Micro1 specialist matching engine

Diving deeper into

micro1

Company Report
The company's ability to scale from conducting thousands of expert interviews per day to matching specialists with specific AI training tasks has supported this revenue growth.
Analyzed 5 sources

This reveals that micro1 is not just selling expert hours, it is building a hiring and routing machine for human judgment. The hard part in AI training is not finding any worker, it is finding the right oncologist, lawyer, or senior engineer fast enough for a specific eval or post training task. Micro1’s scaled interview funnel turns specialist supply into a repeatable workflow, which is why revenue can rise with lab budgets instead of being capped by manual recruiting.

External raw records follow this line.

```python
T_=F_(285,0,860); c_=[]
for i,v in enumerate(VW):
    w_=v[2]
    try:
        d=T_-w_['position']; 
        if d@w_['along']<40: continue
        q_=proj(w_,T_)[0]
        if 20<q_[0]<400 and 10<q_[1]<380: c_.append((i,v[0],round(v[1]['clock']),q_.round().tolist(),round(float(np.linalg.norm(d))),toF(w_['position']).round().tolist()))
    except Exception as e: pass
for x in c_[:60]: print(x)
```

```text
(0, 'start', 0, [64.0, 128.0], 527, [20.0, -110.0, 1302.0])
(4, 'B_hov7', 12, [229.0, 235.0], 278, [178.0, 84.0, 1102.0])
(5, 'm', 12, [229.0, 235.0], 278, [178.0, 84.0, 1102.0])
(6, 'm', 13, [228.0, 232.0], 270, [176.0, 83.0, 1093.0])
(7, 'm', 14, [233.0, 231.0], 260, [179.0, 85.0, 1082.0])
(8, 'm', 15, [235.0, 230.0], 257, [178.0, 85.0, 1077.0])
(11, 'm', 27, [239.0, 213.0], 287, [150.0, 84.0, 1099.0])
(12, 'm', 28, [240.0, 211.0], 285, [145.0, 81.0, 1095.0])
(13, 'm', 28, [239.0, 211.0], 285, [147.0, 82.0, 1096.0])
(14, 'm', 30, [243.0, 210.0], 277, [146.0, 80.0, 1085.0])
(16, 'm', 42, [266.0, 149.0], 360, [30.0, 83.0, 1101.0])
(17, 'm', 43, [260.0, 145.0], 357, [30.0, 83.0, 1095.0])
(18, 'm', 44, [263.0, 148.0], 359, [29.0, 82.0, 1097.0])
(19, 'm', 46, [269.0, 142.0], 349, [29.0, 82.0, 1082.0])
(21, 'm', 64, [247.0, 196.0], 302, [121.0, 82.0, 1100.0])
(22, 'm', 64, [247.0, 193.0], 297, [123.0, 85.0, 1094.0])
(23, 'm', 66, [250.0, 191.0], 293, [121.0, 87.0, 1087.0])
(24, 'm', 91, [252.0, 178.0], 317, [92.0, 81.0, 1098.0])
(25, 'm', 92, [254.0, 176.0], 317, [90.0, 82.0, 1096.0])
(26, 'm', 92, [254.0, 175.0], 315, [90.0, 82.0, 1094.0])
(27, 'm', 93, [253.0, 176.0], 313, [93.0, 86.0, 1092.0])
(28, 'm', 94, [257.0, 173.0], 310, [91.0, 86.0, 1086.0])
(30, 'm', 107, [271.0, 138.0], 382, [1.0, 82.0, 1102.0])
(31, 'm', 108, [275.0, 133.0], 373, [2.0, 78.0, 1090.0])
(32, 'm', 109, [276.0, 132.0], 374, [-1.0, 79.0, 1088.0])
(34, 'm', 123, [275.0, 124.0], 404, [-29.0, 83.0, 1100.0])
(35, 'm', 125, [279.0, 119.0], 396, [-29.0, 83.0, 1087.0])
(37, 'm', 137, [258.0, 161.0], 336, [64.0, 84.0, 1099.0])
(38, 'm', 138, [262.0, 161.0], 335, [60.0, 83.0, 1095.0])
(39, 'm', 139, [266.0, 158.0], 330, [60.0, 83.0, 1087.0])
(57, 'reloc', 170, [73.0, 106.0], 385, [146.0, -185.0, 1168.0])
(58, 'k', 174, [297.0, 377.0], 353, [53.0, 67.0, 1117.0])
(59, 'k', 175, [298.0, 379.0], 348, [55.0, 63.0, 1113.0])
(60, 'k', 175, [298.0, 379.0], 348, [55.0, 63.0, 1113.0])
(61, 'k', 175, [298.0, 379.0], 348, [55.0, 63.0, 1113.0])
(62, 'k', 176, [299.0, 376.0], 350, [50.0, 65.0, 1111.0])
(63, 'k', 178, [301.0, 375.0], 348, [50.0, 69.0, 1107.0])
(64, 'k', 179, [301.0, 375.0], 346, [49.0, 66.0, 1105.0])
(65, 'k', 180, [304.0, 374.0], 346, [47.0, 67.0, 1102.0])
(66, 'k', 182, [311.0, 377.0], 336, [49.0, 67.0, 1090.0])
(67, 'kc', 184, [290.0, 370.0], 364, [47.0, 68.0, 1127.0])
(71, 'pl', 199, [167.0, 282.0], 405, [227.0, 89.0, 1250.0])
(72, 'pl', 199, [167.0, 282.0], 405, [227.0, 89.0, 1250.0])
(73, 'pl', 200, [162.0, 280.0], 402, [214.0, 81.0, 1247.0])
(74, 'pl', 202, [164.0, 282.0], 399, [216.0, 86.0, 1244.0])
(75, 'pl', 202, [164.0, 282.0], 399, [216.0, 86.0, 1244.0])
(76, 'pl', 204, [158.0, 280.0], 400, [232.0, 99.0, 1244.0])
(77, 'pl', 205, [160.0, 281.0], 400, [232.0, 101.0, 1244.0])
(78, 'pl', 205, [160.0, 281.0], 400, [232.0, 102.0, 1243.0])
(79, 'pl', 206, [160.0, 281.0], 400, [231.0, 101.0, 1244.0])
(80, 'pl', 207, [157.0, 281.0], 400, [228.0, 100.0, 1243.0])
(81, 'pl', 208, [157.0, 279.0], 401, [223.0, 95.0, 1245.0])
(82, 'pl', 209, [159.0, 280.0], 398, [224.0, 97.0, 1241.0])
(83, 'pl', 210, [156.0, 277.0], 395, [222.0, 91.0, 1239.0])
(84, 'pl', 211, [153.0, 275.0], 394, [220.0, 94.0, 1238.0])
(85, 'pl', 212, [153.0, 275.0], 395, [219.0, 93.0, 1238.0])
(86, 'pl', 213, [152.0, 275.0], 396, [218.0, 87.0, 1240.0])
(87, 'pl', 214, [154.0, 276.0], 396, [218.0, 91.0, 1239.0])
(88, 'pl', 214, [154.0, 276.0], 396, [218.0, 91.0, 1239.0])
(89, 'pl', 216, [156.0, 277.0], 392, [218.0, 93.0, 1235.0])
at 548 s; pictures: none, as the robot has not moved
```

  • The market has moved from cheap generic labeling to expensive expert review. Earlier RLHF often used low cost overseas raters, but reasoning models created demand for $50 to $100 per hour doctors, lawyers, and PhDs. That shift rewards companies that can vet specialists quickly and match them precisely.
  • The operating advantage is speed plus fit. Similar platforms describe the core problem as search, match, discovery, and incentivization, then use software to cut scheduling and screening friction. Prolific does this with participant profiling and API access, while micro1 applies the same playbook to narrower, higher credential labor pools.
  • Comparable companies show how valuable this capability has become. Mercor reached an estimated $50M ARR by the end of 2024 by using AI interviews and tests to vet experts at scale. Invisible reached an estimated $134M in 2024 by routing model tasks through a managed workforce. Micro1’s estimated revenue rose from $7M at the end of 2024 to $100M by November 2025.

From here, the winners will be the firms that own the deepest supply graph of verified human expertise and can plug it directly into lab workflows. As model builders demand narrower specialties, faster turnaround, and more auditability, micro1 can keep expanding from expert matching into a broader human infrastructure layer for evaluations, safety, and multimodal training.